42. Cela dit, certains changements, comme le fait d’élever l’âge de la responsabilité pénale à 14 ans à la fois dans le droit civil et militaire israélien, serait bénéfique à tous les enfants relevant de la compétence des tribunaux israéliens, qu’ils soient israéliens ou palestiniens, et où qu’ils vivent. D’autres changements suggérés à la fois aux autorités israéliennes et palestiniennes, comme l’éducation des enfants et des adolescents aux approches non violentes au sein de leurs communautés pour mettre fin aux agressions et aux conflits, seraient également bénéfiques pour tous les enfants vivant dans cette zone, et aideraient aussi à redonner un nouvel élan au processus de paix.

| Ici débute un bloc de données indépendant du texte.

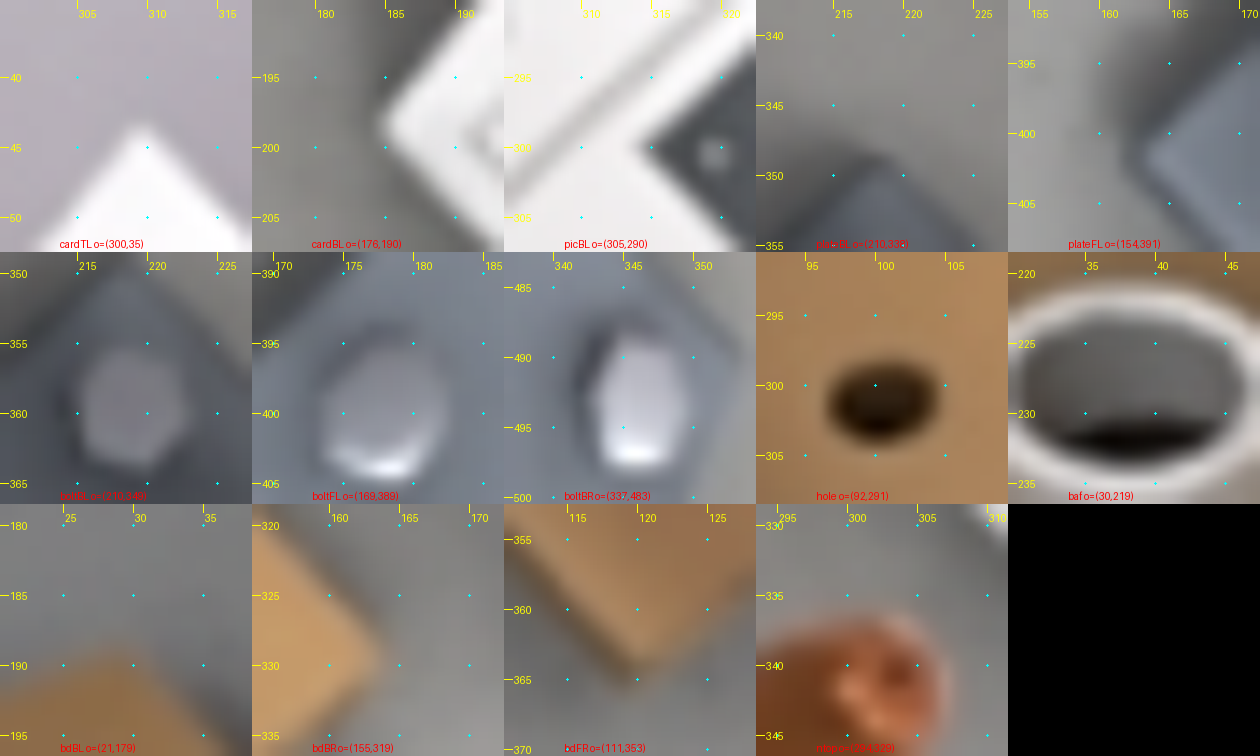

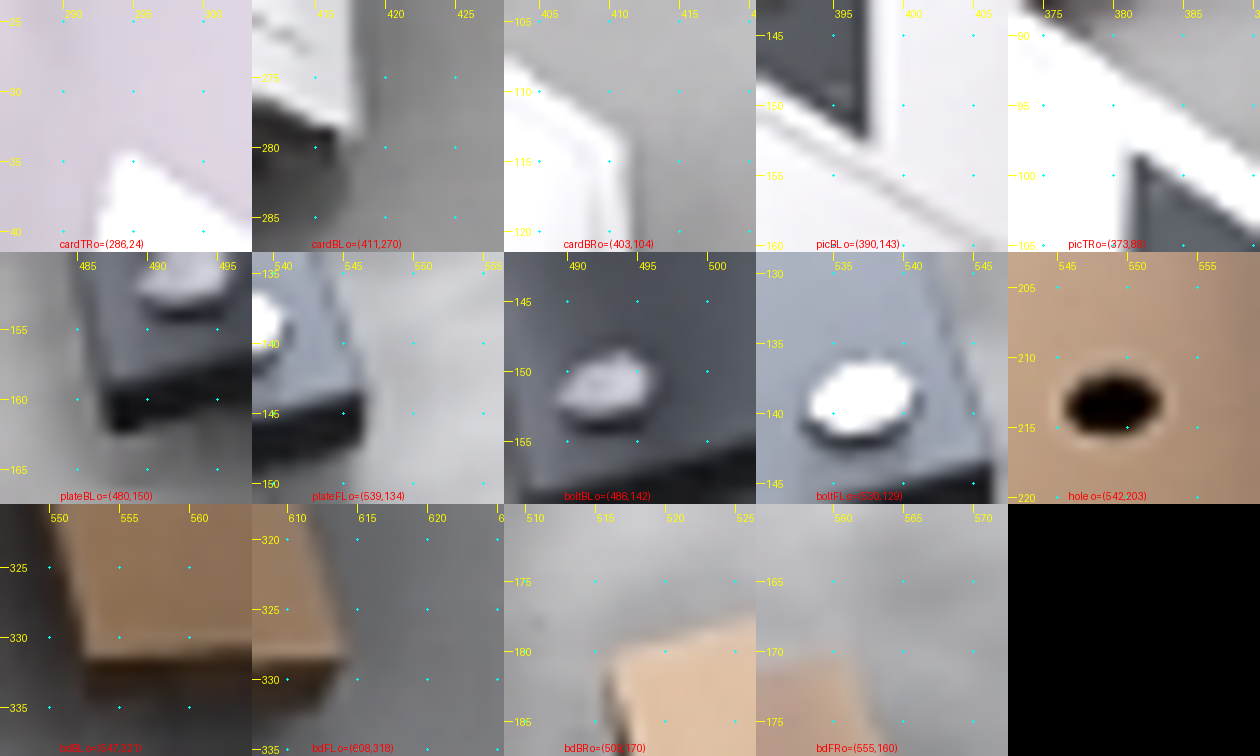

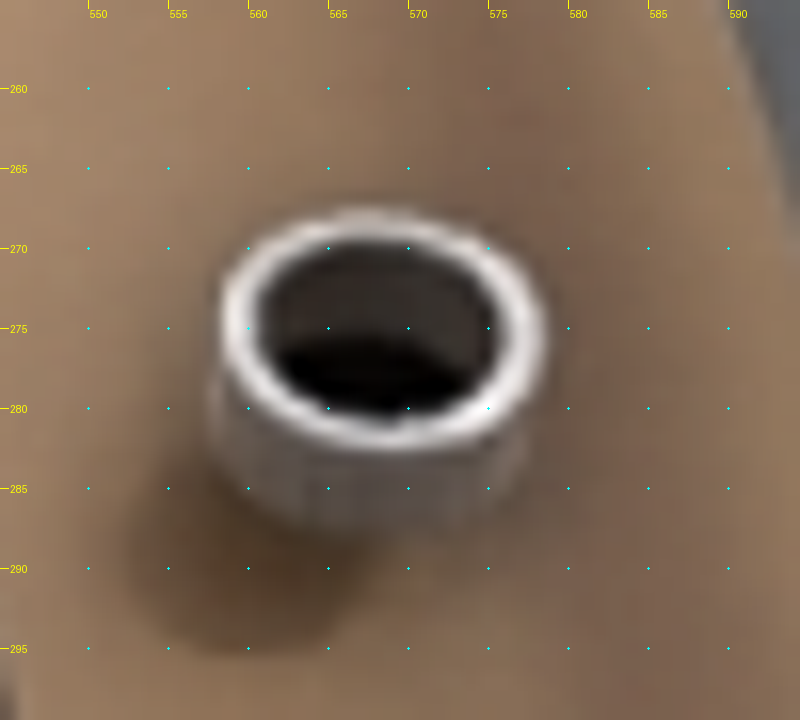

43. Toutefois, le message principal de l’Assemblée parlementaire dans ce rapport devrait être d’appeler les autorités israéliennes à travailler avec l’UNICEF, le Comité international de la Croix-Rouge, la société civile et tous les acteurs pertinents afin de modifier, le cas échéant, les lois, la pratique et les attitudes de manière à pleinement protéger les droits des mineurs palestiniens dans le système de justice israélien. L’Assemblée devrait être prête à aider la Knesset et les autorités palestiniennes à cette fin. Si nous arrivons à obtenir une amélioration dans ce domaine, nous pourrons considérer qu’il s’agit d’un premier pas vers la fin de la radicalisation et du durcissement des attitudes qui alimentent le conflit sous-jacent et le cycle de violence.